How to read the claims on this page

Same taxonomy as the rest of the site. Inline N superscripts resolve to the References section.

Documented
Joint government advisories, MITRE ATT&CK technique writeups, vendor documentation (Cisco factory-reset, ROMMON), regulatory filings (FCC docket). Treat as facts.
Reported
Anne Neuberger’s 100,000-credential figure, Jeff Greene’s briefing quotes, Senate Commerce hearings, the carrier “purged”/“contained” statements. Treat as facts conditional on the briefer’s reliability.
Argued
Trenchwork’s own scope assertions: “Fulcrum and Bulwark cannot deliver Milestone (3) alone,” “deterministic vs. probabilistic vs. out-of-scope is the right taxonomy.” These are positions, not facts. Disagreement is invited.
Reference gaps
No public source confirms successful eviction at any tier-1 U.S. carrier; the table reflects that absence. If a verified eviction is documented after this page is written, the table needs updating — corrections invited via the errata channel on the home page.

References

  1. CISA, FBI, NSA, and international partners. Joint Cybersecurity Advisory: Enhanced Visibility and Hardening Guidance for Communications Infrastructure (December 2024) and AA25-239A (August 27, 2025). cisa.gov — AA25-239A.
  2. Cisco Talos. Weathering the storm: In the midst of a Typhoon. February 2025. blog.talosintelligence.com/salt-typhoon-analysis/. Primary source for the credential-first finding, the JumbledPath description, GRE tunnel persistence, Guest Shell abuse, alternate-port sshd, and the running-config / log-clearing inventory.
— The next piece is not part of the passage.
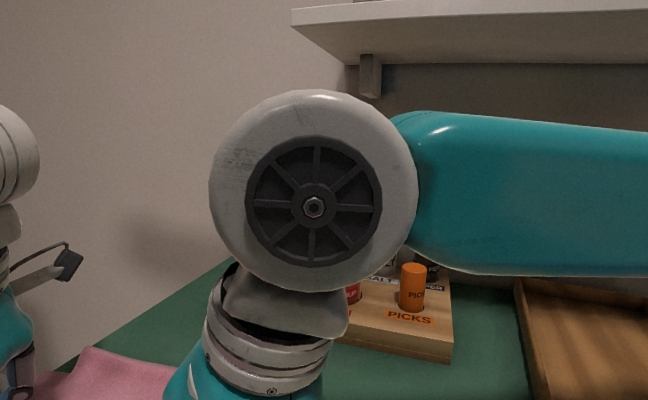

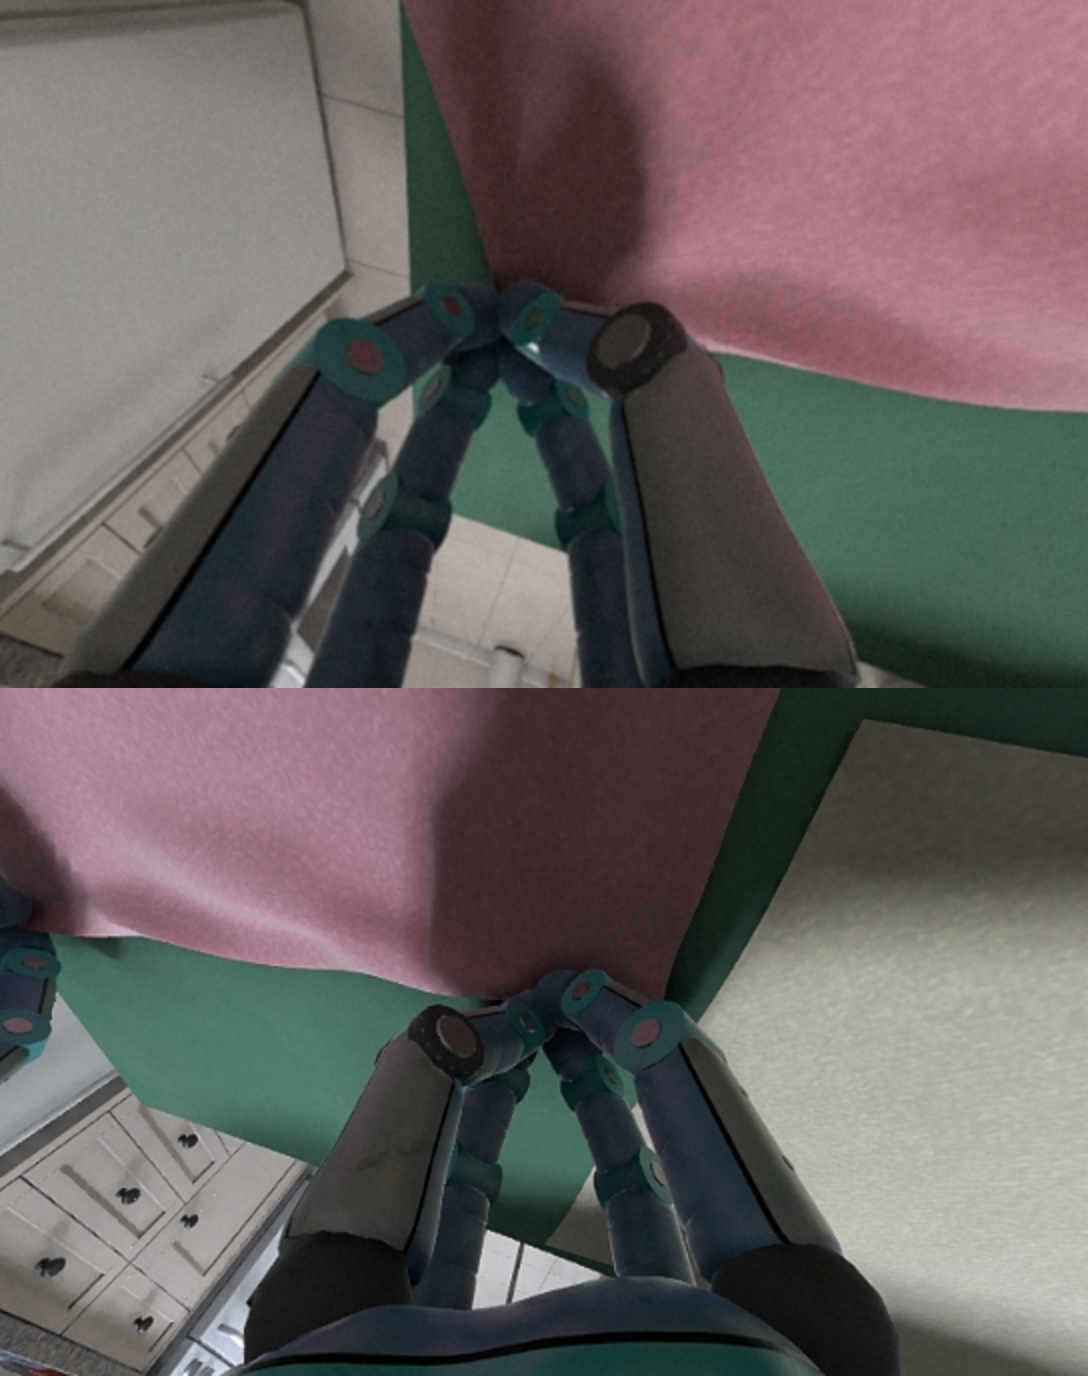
  3. MITRE ATT&CK. Pre-OS Boot: ROMMONkit, Sub-technique T1542.004. attack.mitre.org/techniques/T1542/004/. Source for the “may be difficult to detect” characterization and the defender-side validation gap.
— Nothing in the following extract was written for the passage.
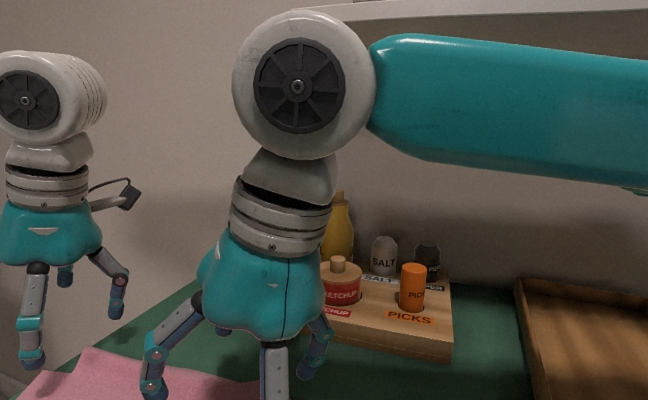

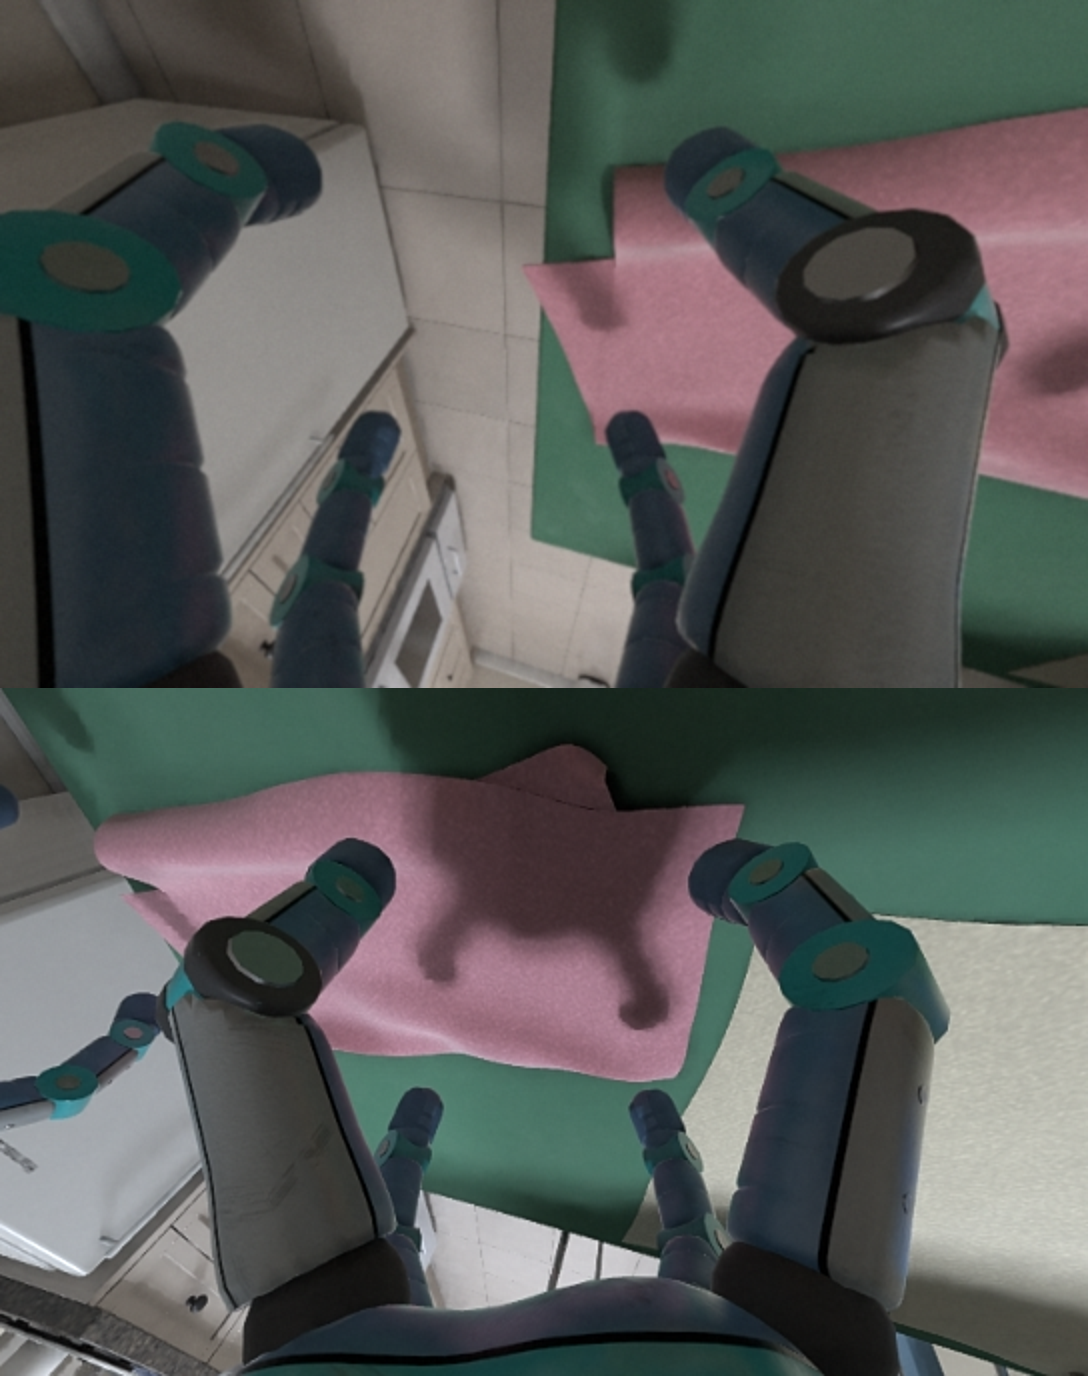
  4. Anne Neuberger, Deputy National Security Advisor for Cyber and Emerging Technology. White House press briefing on Salt Typhoon scope — nine confirmed U.S. telecommunications-carrier compromises and the ~100,000-router admin credential figure. December 2024. Verify against the official briefing transcript at whitehouse.gov.
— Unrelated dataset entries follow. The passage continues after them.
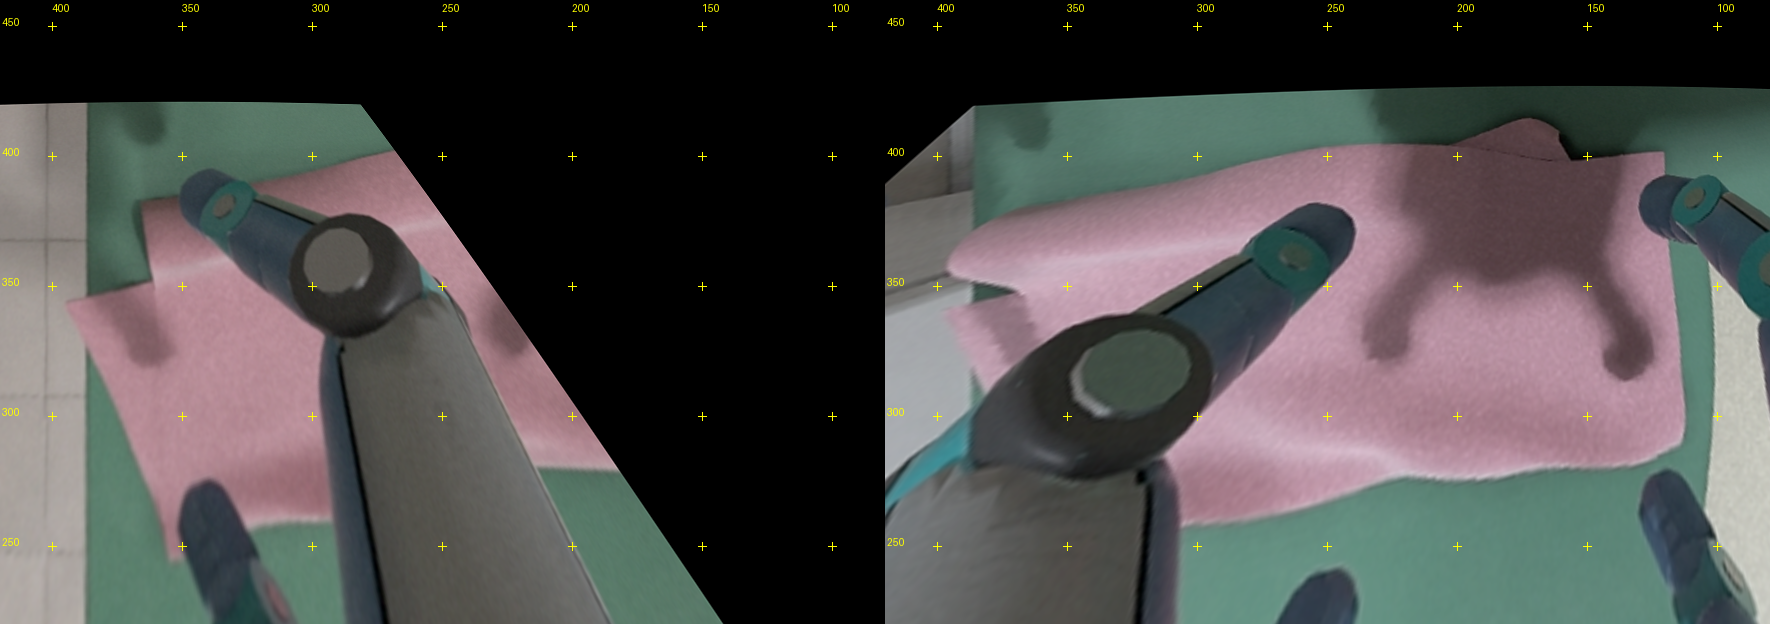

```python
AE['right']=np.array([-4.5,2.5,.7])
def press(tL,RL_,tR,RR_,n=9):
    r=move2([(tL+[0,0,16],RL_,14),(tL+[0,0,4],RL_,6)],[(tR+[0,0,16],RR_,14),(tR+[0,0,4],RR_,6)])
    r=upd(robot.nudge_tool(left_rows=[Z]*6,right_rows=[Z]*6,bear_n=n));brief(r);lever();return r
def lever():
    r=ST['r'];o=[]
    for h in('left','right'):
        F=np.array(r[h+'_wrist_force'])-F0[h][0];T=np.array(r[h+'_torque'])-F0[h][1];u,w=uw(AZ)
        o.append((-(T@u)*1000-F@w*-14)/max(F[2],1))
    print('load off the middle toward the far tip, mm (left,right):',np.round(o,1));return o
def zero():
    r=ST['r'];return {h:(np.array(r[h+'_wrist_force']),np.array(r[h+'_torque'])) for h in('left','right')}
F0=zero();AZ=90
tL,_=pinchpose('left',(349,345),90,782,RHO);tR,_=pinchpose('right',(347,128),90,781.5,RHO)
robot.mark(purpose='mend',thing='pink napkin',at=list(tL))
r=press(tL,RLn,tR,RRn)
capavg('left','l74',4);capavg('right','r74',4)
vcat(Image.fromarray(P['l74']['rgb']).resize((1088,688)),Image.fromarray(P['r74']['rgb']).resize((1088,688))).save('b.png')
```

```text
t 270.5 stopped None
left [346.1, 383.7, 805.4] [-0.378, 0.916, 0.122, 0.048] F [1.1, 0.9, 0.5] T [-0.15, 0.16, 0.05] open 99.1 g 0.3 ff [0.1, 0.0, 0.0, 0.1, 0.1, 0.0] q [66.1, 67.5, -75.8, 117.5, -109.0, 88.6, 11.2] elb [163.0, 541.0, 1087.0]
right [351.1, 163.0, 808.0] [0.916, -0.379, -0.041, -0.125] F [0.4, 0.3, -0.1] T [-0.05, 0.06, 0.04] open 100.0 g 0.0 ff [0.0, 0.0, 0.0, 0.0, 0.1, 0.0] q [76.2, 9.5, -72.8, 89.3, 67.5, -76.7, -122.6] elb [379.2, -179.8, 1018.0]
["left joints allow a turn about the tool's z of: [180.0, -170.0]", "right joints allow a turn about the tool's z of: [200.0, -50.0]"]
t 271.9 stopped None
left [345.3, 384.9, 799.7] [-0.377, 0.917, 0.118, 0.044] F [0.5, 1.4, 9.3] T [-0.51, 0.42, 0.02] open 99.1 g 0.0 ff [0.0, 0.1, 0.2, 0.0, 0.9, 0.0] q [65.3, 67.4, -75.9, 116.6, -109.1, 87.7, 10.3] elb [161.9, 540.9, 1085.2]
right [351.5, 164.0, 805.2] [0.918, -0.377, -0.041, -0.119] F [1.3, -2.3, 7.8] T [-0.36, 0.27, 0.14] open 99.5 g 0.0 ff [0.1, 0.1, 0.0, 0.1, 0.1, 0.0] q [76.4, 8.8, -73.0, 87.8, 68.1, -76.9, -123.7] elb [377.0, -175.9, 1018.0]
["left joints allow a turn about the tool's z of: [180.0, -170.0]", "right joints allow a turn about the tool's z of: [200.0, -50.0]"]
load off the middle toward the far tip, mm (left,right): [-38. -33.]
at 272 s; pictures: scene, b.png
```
  5. CyberScoop. A house full of open windows: Why telecoms may never purge their networks of Salt Typhoon. cyberscoop.com/salt-typhoon-chinese-hackers-us-telecom-breach. Source for the Verizon/AT&T/Lumen “purged” statements and the official counter-assessment, plus the Censys 200,000-exposure figure and the SS7/Diameter legacy-replacement framing.
  6. BankInfoSecurity / Information Security Media Group. Patching Lags for Vulnerabilities Targeted by Salt Typhoon. 2025. bankinfosecurity.com/patching-lags-for-vulnerabilities-targeted-by-salt-typhoon-a-27371.
  7. CyberScoop. U.S. government says Salt Typhoon is still in telecom networks. December 3, 2024. cyberscoop.com/u-s-government-says-salt-typhoon-is-still-in-telecom-networks. Source for the Jeff Greene quotes including “impossible for us to predict a time frame on when we’ll have full eviction” and “each victim is unique … not cookie-cutter compromises.”
  8. U.S. Senate Committee on Commerce, Science, and Transportation. Cantwell statement on the FCC’s rollback of post-Salt-Typhoon network-protection rules (November 2025) and prior testimony record on AT&T / Verizon documentation gaps. commerce.senate.gov — Cantwell statement on FCC rollback.